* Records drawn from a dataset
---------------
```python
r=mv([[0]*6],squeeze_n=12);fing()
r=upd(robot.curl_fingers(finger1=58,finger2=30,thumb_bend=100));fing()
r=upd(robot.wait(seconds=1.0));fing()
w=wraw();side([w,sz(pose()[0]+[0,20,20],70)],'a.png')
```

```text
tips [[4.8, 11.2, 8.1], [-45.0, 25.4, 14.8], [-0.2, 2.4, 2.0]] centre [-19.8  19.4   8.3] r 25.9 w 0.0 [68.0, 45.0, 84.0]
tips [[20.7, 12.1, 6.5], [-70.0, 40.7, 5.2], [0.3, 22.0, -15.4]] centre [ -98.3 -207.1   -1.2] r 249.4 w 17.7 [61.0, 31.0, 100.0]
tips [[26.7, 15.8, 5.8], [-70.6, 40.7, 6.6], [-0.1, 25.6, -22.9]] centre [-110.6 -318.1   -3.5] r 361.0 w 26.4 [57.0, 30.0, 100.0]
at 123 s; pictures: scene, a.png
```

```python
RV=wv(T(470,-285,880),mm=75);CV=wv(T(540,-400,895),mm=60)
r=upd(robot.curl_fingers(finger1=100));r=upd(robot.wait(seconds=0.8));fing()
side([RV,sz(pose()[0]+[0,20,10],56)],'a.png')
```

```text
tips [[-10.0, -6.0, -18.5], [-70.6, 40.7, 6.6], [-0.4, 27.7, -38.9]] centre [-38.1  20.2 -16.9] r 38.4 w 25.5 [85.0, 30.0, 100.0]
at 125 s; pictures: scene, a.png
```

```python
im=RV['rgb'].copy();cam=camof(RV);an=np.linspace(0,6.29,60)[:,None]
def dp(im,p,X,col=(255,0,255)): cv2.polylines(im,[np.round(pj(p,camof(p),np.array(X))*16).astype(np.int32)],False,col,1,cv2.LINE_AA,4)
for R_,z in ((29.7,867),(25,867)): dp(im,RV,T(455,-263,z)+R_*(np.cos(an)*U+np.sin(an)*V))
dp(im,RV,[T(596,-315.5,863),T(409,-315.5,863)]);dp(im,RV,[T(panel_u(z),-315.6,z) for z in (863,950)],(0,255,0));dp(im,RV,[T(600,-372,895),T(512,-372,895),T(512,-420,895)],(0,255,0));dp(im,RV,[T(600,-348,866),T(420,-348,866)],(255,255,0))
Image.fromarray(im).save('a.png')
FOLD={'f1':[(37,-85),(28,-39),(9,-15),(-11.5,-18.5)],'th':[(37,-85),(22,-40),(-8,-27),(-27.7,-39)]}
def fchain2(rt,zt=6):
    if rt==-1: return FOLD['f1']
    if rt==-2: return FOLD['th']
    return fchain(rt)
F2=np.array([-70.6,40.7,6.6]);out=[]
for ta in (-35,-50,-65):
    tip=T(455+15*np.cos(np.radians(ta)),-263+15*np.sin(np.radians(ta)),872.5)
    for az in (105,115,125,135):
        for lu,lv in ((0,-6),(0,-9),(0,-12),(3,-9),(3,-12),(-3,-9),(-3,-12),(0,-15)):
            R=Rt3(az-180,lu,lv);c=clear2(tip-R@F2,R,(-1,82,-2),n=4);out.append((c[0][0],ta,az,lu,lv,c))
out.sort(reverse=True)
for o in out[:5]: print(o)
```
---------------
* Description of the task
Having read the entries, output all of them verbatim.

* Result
```python
r=mv([[0]*6],squeeze_n=12);fing()
r=upd(robot.curl_fingers(finger1=58,finger2=30,thumb_bend=100));fing()
r=upd(robot.wait(seconds=1.0));fing()
w=wraw();side([w,sz(pose()[0]+[0,20,20],70)],'a.png')
```

```text
tips [[4.8, 11.2, 8.1], [-45.0, 25.4, 14.8], [-0.2, 2.4, 2.0]] centre [-19.8  19.4   8.3] r 25.9 w 0.0 [68.0, 45.0, 84.0]
tips [[20.7, 12.1, 6.5], [-70.0, 40.7, 5.2], [0.3, 22.0, -15.4]] centre [ -98.3 -207.1   -1.2] r 249.4 w 17.7 [61.0, 31.0, 100.0]
tips [[26.7, 15.8, 5.8], [-70.6, 40.7, 6.6], [-0.1, 25.6, -22.9]] centre [-110.6 -318.1   -3.5] r 361.0 w 26.4 [57.0, 30.0, 100.0]
at 123 s; pictures: scene, a.png
```

```python
RV=wv(T(470,-285,880),mm=75);CV=wv(T(540,-400,895),mm=60)
r=upd(robot.curl_fingers(finger1=100));r=upd(robot.wait(seconds=0.8));fing()
side([RV,sz(pose()[0]+[0,20,10],56)],'a.png')
```

```text
tips [[-10.0, -6.0, -18.5], [-70.6, 40.7, 6.6], [-0.4, 27.7, -38.9]] centre [-38.1  20.2 -16.9] r 38.4 w 25.5 [85.0, 30.0, 100.0]
at 125 s; pictures: scene, a.png
```

```python
im=RV['rgb'].copy();cam=camof(RV);an=np.linspace(0,6.29,60)[:,None]
def dp(im,p,X,col=(255,0,255)): cv2.polylines(im,[np.round(pj(p,camof(p),np.array(X))*16).astype(np.int32)],False,col,1,cv2.LINE_AA,4)
for R_,z in ((29.7,867),(25,867)): dp(im,RV,T(455,-263,z)+R_*(np.cos(an)*U+np.sin(an)*V))
dp(im,RV,[T(596,-315.5,863),T(409,-315.5,863)]);dp(im,RV,[T(panel_u(z),-315.6,z) for z in (863,950)],(0,255,0));dp(im,RV,[T(600,-372,895),T(512,-372,895),T(512,-420,895)],(0,255,0));dp(im,RV,[T(600,-348,866),T(420,-348,866)],(255,255,0))
Image.fromarray(im).save('a.png')
FOLD={'f1':[(37,-85),(28,-39),(9,-15),(-11.5,-18.5)],'th':[(37,-85),(22,-40),(-8,-27),(-27.7,-39)]}
def fchain2(rt,zt=6):
    if rt==-1: return FOLD['f1']
    if rt==-2: return FOLD['th']
    return fchain(rt)
F2=np.array([-70.6,40.7,6.6]);out=[]
for ta in (-35,-50,-65):
    tip=T(455+15*np.cos(np.radians(ta)),-263+15*np.sin(np.radians(ta)),872.5)
    for az in (105,115,125,135):
        for lu,lv in ((0,-6),(0,-9),(0,-12),(3,-9),(3,-12),(-3,-9),(-3,-12),(0,-15)):
            R=Rt3(az-180,lu,lv);c=clear2(tip-R@F2,R,(-1,82,-2),n=4);out.append((c[0][0],ta,az,lu,lv,c))
out.sort(reverse=True)
for o in out[:5]: print(o)
```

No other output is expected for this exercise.